Deploy and iterate: Run the twin, gather feedback, and improve continuously.
Implications For Management
As AI handles more operational tasks, the role of managers is shifting. They're no longer just supervising people—they’re orchestrating systems made up of both humans and digital agents. AI can already recommend actions, monitor performance, and allocate resources. This shift raises important questions: How much authority should AI have? Most organizations still keep a “human in the loop,” reserving final decisions for people.
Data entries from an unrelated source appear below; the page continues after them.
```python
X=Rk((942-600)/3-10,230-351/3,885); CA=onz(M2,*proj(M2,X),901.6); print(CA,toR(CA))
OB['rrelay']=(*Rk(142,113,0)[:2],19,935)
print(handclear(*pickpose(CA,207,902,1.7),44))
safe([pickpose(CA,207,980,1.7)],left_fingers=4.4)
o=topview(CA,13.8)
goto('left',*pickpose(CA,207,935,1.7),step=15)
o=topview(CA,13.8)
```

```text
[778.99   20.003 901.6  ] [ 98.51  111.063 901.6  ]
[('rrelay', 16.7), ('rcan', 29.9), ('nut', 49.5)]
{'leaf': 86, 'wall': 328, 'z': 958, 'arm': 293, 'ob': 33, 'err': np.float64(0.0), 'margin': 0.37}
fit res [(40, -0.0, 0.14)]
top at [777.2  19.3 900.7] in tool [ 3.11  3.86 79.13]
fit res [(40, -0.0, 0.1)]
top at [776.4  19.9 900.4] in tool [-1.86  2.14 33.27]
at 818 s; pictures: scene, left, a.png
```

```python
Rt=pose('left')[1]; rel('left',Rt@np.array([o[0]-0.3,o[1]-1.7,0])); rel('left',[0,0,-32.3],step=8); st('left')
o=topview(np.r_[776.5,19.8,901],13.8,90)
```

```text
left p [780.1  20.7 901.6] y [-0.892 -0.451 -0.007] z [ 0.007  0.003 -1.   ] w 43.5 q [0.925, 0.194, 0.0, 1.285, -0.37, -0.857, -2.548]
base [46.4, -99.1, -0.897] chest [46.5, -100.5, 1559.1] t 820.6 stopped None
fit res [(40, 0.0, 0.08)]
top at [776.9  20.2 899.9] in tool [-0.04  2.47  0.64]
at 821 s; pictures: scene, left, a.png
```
Yet in low-risk areas like predictive maintenance or scheduling, fully autonomous decisions are becoming more common.
One compelling use case involves startup founders using AI to temporarily fill key roles — like Head of Customer Success or Chief Strategy Officer. The founder chats with each of these AIs continuously to help brainstorm ideas, provide feedback, and accelerate decision-making until they have the budget to hire for the role. An important caveat is that the value of the response often hinges on the quality of the prompt: shallow prompts essentially act as an echo chamber for the founder’s own limitations and biases; thoughtful ones unlock new perspectives—even breakthroughs.
One way people successfully break out of their biases is using prompts that actively seek to challenge their blind spots or uncover subconscious barriers. Reddit users post these prompts and their success with it. Prompts such as “ChatGPT Prompt of the Day: "Future-self confrontation: The AI mirror that shatters comfortable lies about your path"” and “Subconscious success blocker: Expose the hidden chains holding you back” are have had interesting results in providing the prompter with new understandings of themselves, others, or their situation.
Digital twins are not just tools—they’re new team members. Whether simulating workflows or expanding executive capacity, these virtual agents are reshaping how we design work, make decisions, and develop ourselves. As their capabilities grow, so does the responsibility to use them ethically and intentionally.